The Pelican Platform is the software that powers the OSDF. In this guide, you'll learn:

  • how to install the Pelican client
  • basics of using the Pelican client

Install the Pelican client

We recommend that you use the Pelican CLI (command line interface) client for most purposes. To install the Pelican CLI, follow the instructions for your operating system:

For additional ways to install the Pelican CLI client, see the Pelican documentation.

Other Pelican clients

There are other Pelican clients for interacting with Pelican federations such as the OSDF. For more information, see the Pelican client documentation.

For the purposes of this website, we assume that you are using the Pelican CLI client!

Confirm installation

Let's confirm you have Pelican installed by running the following command:

pelican --version

This command should work regardless of your operating system and will display the version number, as well as some information about the software build.

For example,

$ pelican --version
Version: 7.19.2
Build Date: 2025-09-11T16:10:33Z
Build Commit: 298fba8f7a7801adc35b4a3620d117ad38bb436a
Built By: goreleaser

Test download

Next, you should test that you can download a public object from the OSDF. Run the following command:

pelican object get osdf:///pelicanplatform/test/hello-world.txt ./

You may or may not see a progress bar as part of the download - it depends on how quickly the object can be downloaded.
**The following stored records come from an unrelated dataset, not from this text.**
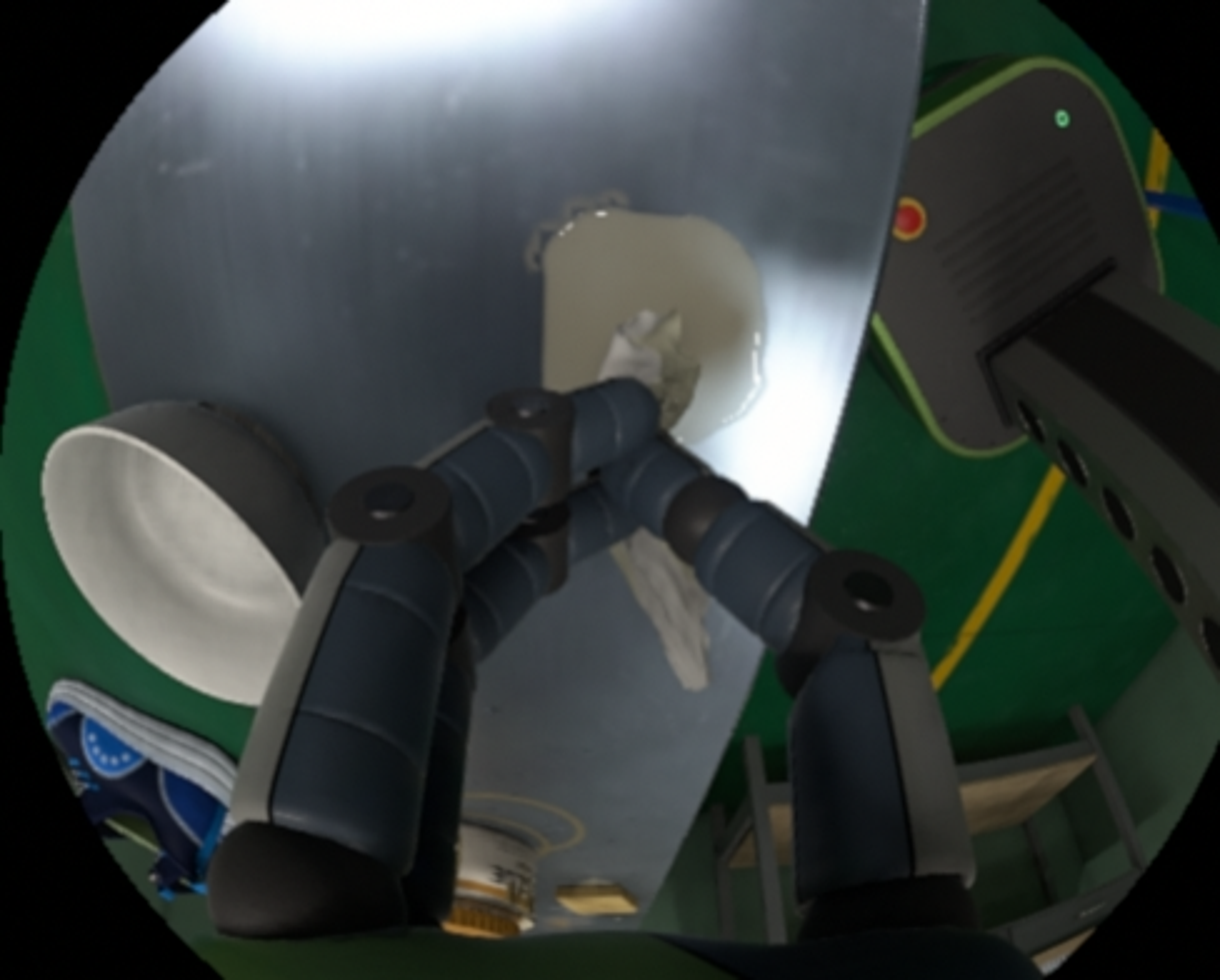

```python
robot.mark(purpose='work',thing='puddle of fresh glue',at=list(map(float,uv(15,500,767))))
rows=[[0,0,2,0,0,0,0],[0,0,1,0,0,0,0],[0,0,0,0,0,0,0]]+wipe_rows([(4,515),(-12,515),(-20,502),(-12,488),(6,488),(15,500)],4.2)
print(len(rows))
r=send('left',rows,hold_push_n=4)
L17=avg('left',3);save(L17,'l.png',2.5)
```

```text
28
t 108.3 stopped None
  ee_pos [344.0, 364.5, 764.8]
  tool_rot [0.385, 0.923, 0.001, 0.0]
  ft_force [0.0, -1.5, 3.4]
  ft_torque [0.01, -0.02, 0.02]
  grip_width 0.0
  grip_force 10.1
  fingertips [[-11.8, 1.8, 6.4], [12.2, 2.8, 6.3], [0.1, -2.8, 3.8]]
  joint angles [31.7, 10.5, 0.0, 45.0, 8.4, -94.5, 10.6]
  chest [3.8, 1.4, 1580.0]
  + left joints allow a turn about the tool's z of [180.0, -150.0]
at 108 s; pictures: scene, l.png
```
For example:

$ pelican object get osdf:///pelicanplatform/test/hello-world.txt ./
hello-world.txt 27.00b / 27.00b [=======================================] Done!

If successful, you should see a new file in your directory called hello-world.txt, with the following contents:

If you are seeing this message, getting an object from OSDF was successful.

Pelican client basics

Understanding the test command you ran above is a good introduction to how Pelican works.

Commands

Most users will only ever use the pelican object set of commands. To see all the available commands, run this:

pelican object --help
Other pelican commands

You can see the other available sets of commands with

pelican --help

We recommend you avoid using these other commands unless you are specifically told to use one. These other sets of commands are generally used by the admins running a Pelican federation.
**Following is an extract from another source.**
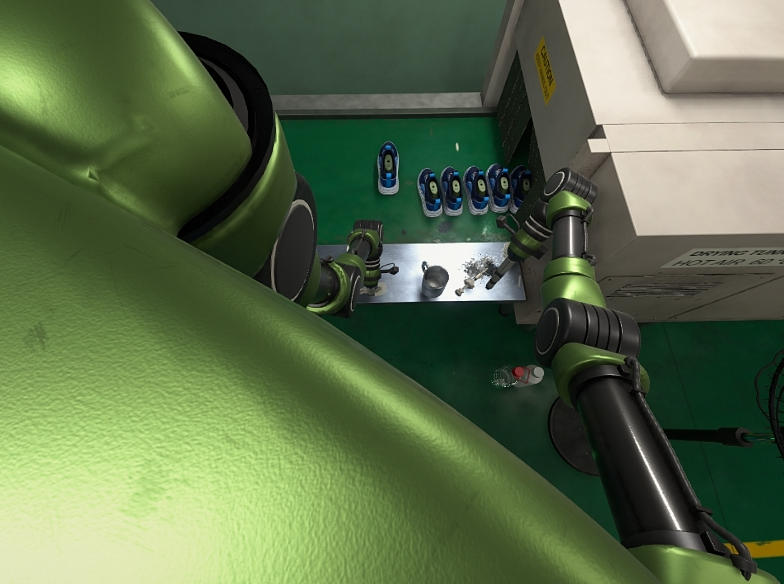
If you are interested in learning more about these commands, we recommend reading the Pelican docs.

The most common commands you'll use are

Command Description
pelican object ls list an object or namespace within a federation
pelican object get download an object from a federation
pelican object put upload an object to a federation

The Pelican URL

You usually need to provide a "Pelican URL" that specifies the address of the object or namespace that you are interacting with. For objects in the OSDF, this URL has the following format:

osdf:///<namespace>/<object_name>
  • The osdf:// prefix tells Pelican to use the OSDF.
  • The /<namespace>/ part tells Pelican where to find the desired dataset(s).
  • The <object_name> part tells Pelican the specific object to find.
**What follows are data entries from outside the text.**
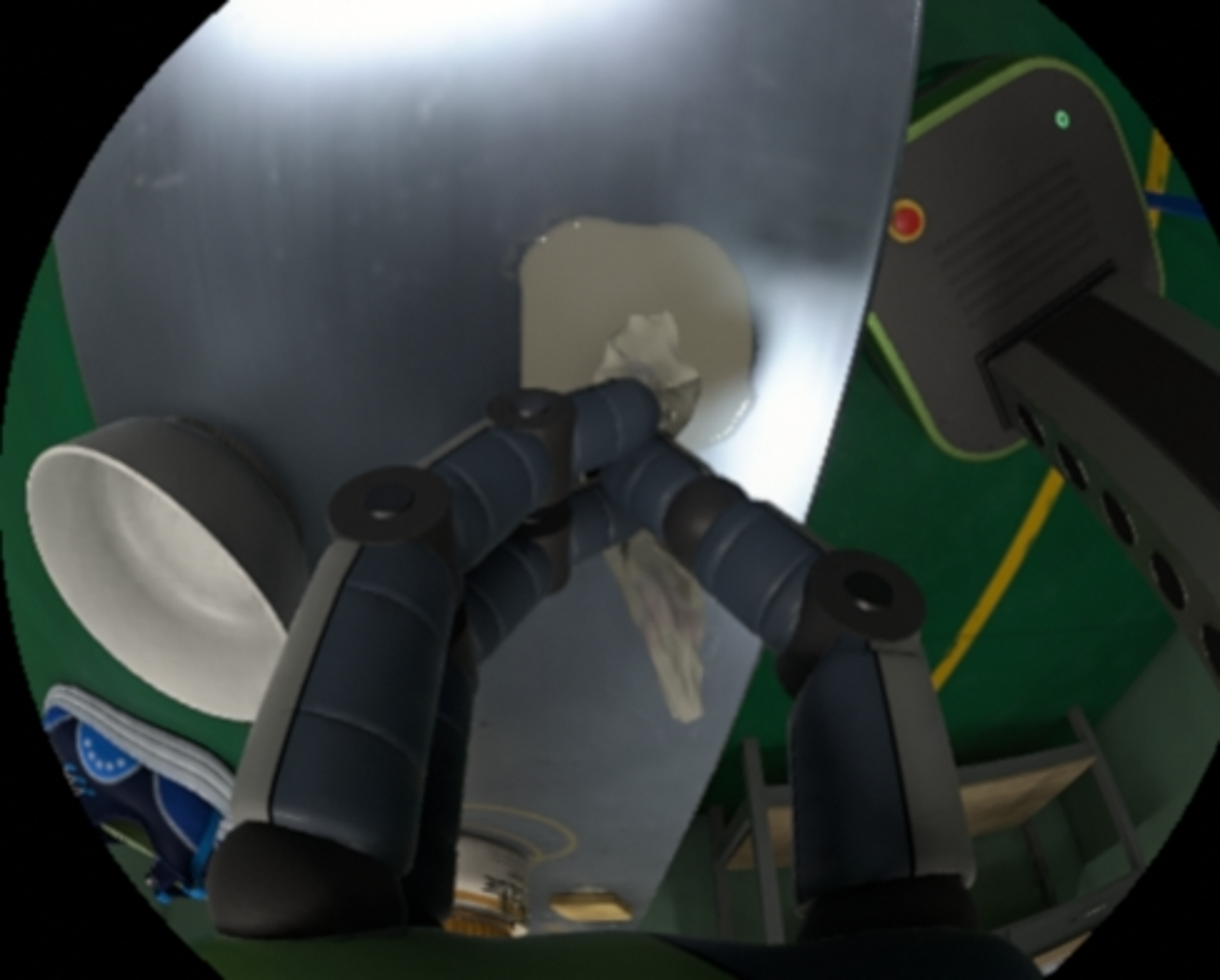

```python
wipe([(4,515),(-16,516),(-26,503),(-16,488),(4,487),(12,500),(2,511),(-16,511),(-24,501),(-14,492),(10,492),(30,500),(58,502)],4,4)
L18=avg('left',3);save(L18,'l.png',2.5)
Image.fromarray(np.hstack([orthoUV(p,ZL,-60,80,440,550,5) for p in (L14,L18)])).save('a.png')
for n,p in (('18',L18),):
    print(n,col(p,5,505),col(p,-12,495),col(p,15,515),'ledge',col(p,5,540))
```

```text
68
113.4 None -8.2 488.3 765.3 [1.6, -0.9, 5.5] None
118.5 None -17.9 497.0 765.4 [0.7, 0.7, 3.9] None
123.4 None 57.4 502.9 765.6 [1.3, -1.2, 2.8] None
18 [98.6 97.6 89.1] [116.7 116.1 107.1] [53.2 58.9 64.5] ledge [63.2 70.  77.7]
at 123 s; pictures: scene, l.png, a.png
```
If you are managing the data in a namespace, understanding the distinction between the namespace part and the object part is important. But otherwise, most end users won't need to know the difference.

Altogether now

You now have all the pieces to understand the test command that you ran earlier:

pelican object get osdf:///pelicanplatform/test/hello-world.txt ./
  • pelican object get is used to download an object from a Pelican federation
  • osdf:// tells Pelican to use the OSDF
  • /pelicanplatform/ tells Pelican to look in the pelicanplatform namespace
  • test/hello-world.txt tells Pelican to look for the object named test/hello-world.txt
  • ./ tells Pelican to download the object to the current directory
What's in an (object's) name?

You may have noticed in the explanation that Pelican sees the object name as test/hello-world.txt but when you downloaded the object, the file was saved as hello-world.txt!

While Pelican uses the bucket-object paradigm (like S3), it knows when and how to translate into the traditional directory-file paradigm when appropriate. In fact, at the Pelican origin serving the pelicanplatform namespace, the test/hello-world.txt object almost certainly maps to a file hello-world.txt inside of a directory test in the connected data storage.